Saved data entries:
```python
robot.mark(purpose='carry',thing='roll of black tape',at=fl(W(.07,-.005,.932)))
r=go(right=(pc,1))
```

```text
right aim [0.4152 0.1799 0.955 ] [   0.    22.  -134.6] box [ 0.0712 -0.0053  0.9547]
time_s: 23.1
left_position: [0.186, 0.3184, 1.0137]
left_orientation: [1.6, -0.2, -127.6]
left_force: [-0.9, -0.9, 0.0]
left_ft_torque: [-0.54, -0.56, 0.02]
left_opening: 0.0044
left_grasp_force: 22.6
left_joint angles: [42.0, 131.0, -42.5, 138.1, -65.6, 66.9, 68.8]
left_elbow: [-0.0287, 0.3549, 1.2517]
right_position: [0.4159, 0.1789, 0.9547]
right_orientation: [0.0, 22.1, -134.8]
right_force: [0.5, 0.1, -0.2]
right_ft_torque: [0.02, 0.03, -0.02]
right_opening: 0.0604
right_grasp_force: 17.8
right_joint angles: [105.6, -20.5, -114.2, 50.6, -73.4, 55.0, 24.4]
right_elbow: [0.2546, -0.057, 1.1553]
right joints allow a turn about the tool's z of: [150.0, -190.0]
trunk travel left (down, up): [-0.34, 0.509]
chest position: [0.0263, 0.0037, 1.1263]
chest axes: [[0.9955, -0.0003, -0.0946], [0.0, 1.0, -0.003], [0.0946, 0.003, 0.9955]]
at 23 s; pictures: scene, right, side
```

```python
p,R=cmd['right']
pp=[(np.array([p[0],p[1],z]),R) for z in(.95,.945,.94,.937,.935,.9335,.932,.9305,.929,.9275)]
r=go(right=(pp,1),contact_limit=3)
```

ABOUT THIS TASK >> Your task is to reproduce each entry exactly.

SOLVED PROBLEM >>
```python
robot.mark(purpose='carry',thing='roll of black tape',at=fl(W(.07,-.005,.932)))
r=go(right=(pc,1))
```

```text
right aim [0.4152 0.1799 0.955 ] [   0.    22.  -134.6] box [ 0.0712 -0.0053  0.9547]
time_s: 23.1
left_position: [0.186, 0.3184, 1.0137]
left_orientation: [1.6, -0.2, -127.6]
left_force: [-0.9, -0.9, 0.0]
left_ft_torque: [-0.54, -0.56, 0.02]
left_opening: 0.0044
left_grasp_force: 22.6
left_joint angles: [42.0, 131.0, -42.5, 138.1, -65.6, 66.9, 68.8]
left_elbow: [-0.0287, 0.3549, 1.2517]
right_position: [0.4159, 0.1789, 0.9547]
right_orientation: [0.0, 22.1, -134.8]
right_force: [0.5, 0.1, -0.2]
right_ft_torque: [0.02, 0.03, -0.02]
right_opening: 0.0604
right_grasp_force: 17.8
right_joint angles: [105.6, -20.5, -114.2, 50.6, -73.4, 55.0, 24.4]
right_elbow: [0.2546, -0.057, 1.1553]
right joints allow a turn about the tool's z of: [150.0, -190.0]
trunk travel left (down, up): [-0.34, 0.509]
chest position: [0.0263, 0.0037, 1.1263]
chest axes: [[0.9955, -0.0003, -0.0946], [0.0, 1.0, -0.003], [0.0946, 0.003, 0.9955]]
at 23 s; pictures: scene, right, side
```

```python
p,R=cmd['right']
pp=[(np.array([p[0],p[1],z]),R) for z in(.95,.945,.94,.937,.935,.9335,.932,.9305,.929,.9275)]
r=go(right=(pp,1),contact_limit=3)
```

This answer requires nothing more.